Research Opportunity Leads Strasser to Internship
An interest in astronomy prompted Samantha Strasser, '11, to study physics at Albion College. An on-campus research opportunity, which led to a summer internship with the fusion energy division of the energy and engineering sciences directorate at Oak Ridge National Laboratory (ORNL), has opened up even more future paths for the Brighton native to consider.
"I like everything about physics," Strasser said. Right now, her interests range from astrophysics to electronics.
While many of her classmates returned home, Strasser remained on campus for the summer after her first year at Albion to work with physics professor David Seely on a project funded by the college's Foundation for Undergraduate Research, Scholarship and Creative Activity that led to a co-author on a peer-reviewed article in a bound volume of conference proceedings. Seely, who had completed a sabbatical at ORNL, took Strasser to the facility in Tennessee for a week to demonstrate the type of collaborative research being done. It was on that trip that Strasser met her ORNL mentor, Charles Havener.
When Strasser was looking for an internship last summer, Havener jumped at the opportunity to bring in a student who knew her way around the lab. The work being done involves building a fusion reactor to make energy creation through the atomic collisions more efficient.
"We think of nuclear energy as fission, and people are scared of it because they think about (the dangers associated with reactor accidents like) Chernobyl or Three Mile Island," Strasser explained. "Meltdowns can't happen because of the nature of fusion. It is so hard to get atoms to fuse together that if something goes wrong, the reaction just halts. There is not a lot of radiation that comes from it because the elements we use do not continue to decay for hundreds of years like uranium or plutonium."

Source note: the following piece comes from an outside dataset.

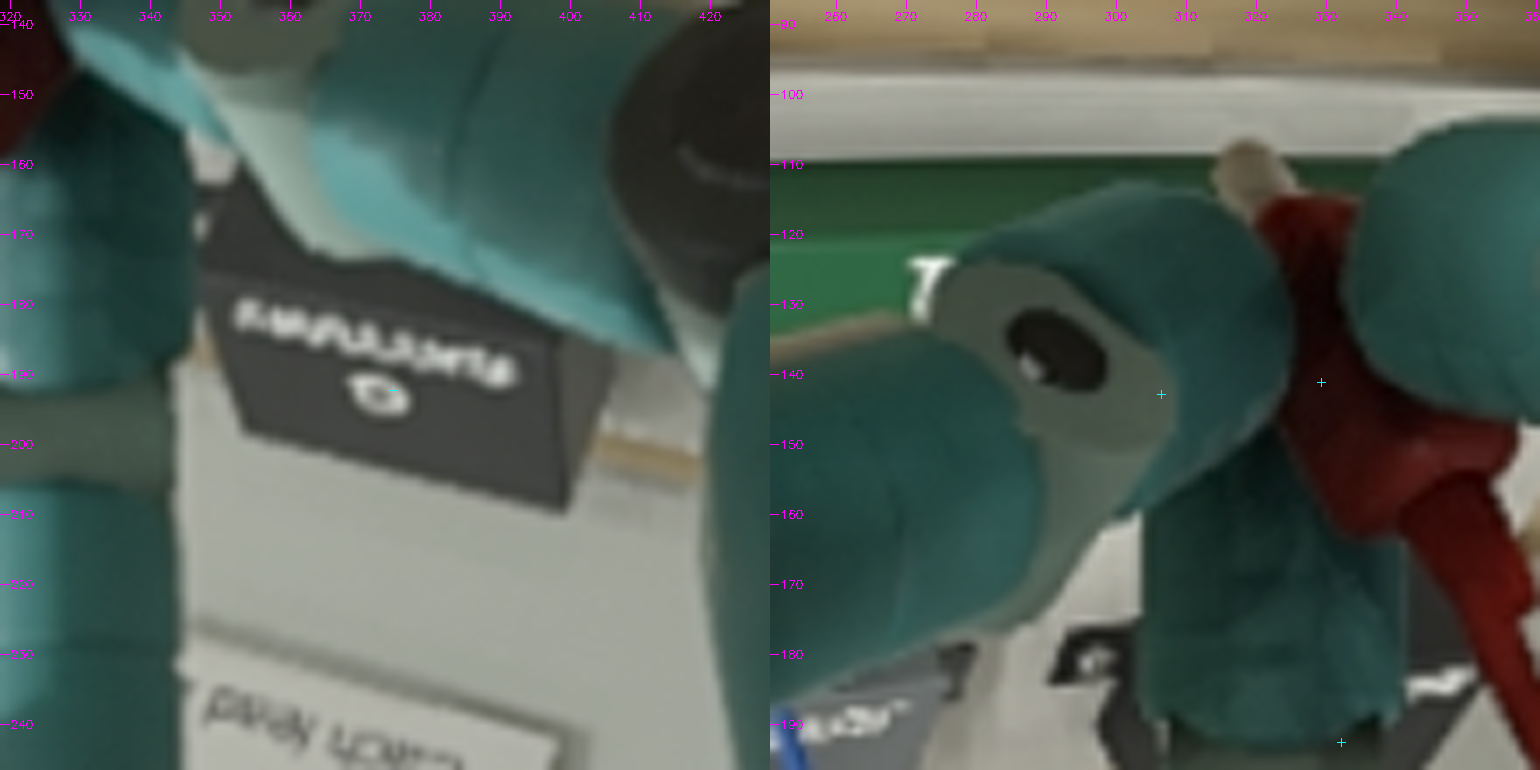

"We had to make a lot of repairs on the machine," Strasser added. "Charlie was happy that I had experience with high vacuum systems because there are a lot of highly specialized tools that go with that. If you screw up it's hard to know where you made a mistake. I think if I was at the University of Michigan there's no way I'd be doing something like this right now. I would have to be in my third year of graduate school before I got to do something like this."
Strasser's specific work was in charge exchange, where the nuclei of atomic particles don't have enough energy to collide. Instead, only an electron is exchanged between the atoms. The issue being investigated is the rate at which neutral particles develop from charge exchange in an environment like a fusion plasma. Neutral particles are bad for fusion because they inhibit the fusion reaction.
Back on campus for the fall semester before heading off to study in Japan, Strasser has an invitation to return to ORNL, and she is using some of the things she learned in the electronics lab at Albion.
"My mentor wants me to come back to Oak Ridge over winter break to do some more work because I wrote some LabVIEW programs," she added, talking about her work with the software that is standard in many labs. "He had no idea how to use it and he said, ‘Here's what we're using now and I want it to do this and this.' I essentially had to learn how to use LabVIEW, and now I'm a teaching assistant for the electronics lab this semester and the professor teaching it is excited because I'm able to help students with it."
Strasser's experience at ORNL may lead to another co-authorship on a paper if the research pans out, and she reports that the poster she developed from the internship has been noticed by graduate school recruiters.
"I submitted my poster to a scholarship competition for a program funded by the Department of Energy and a scout from West Virginia University called me a couple of weeks ago," Strasser said. "I'm trying to get my name out there."